What opportunities does conversational AI open up for recruiters? 
 


Chiefly, conversational AI opens the door for recruiters to improve relationships with candidates. 
 

When recruiters are limited in terms of time and bandwidth to only take part in transactional conversations with candidates, the result is a very superficial relationship. On the other hand, when recruiters can invest time in mentoring and guiding candidates – serving as a talent advisor – long-lasting relationships can grow. 

 

What are your predictions for AI technologies in the future? 

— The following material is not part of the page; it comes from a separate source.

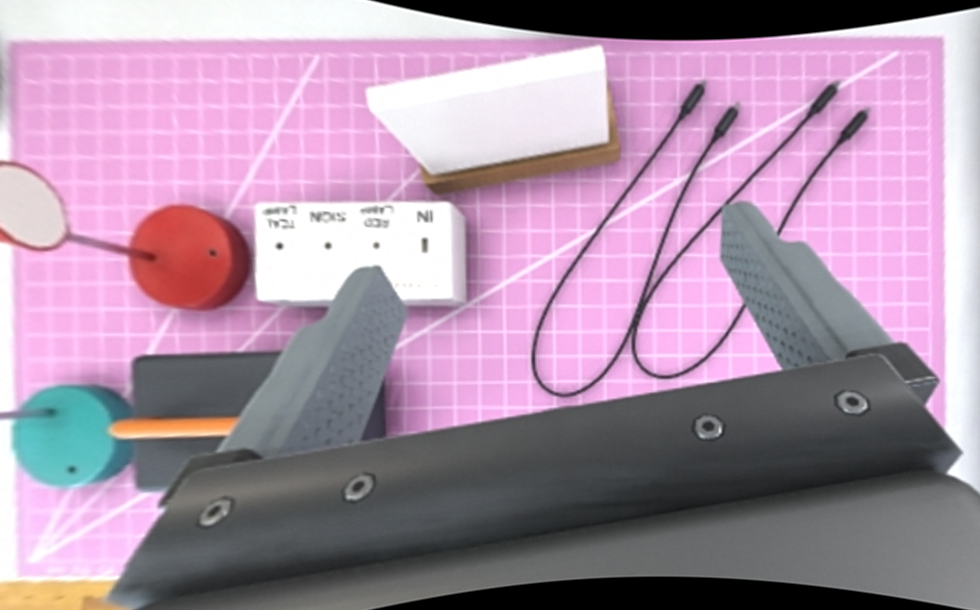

“[The tools] are reaching human-level accuracy in tasks like machine translation, temporal expression recognition, normalization, and so on,” Yenireddy said. 
 

Conversational AI-driven tools will increase accuracy and expand conversational capabilities. For example, humans understand a sentence that includes a double negative, but this can be confusing for machines. 
 

With the advances that Yenireddy sees, conversational AI tools are getting better and better at predicting what humans are saying. 

 

What aspects of recruiting can conversational AI never replace?
 


Unlike machines, humans are capable of creativity, emotions, and ingenuity. It’s difficult to replicate these things with AI because they require real-life experience and understanding. AI is only as good as the data set it’s trained on, and these human characteristics are very hard to incorporate in the training of an AI system.
 

“It [conversational AI] should enable us to become better humans,” Yenireddy said. “At the end of the day, every technology should serve that purpose. As we build more and more conversational AI into our Phenom suite of products, that is the core principle we will be using.”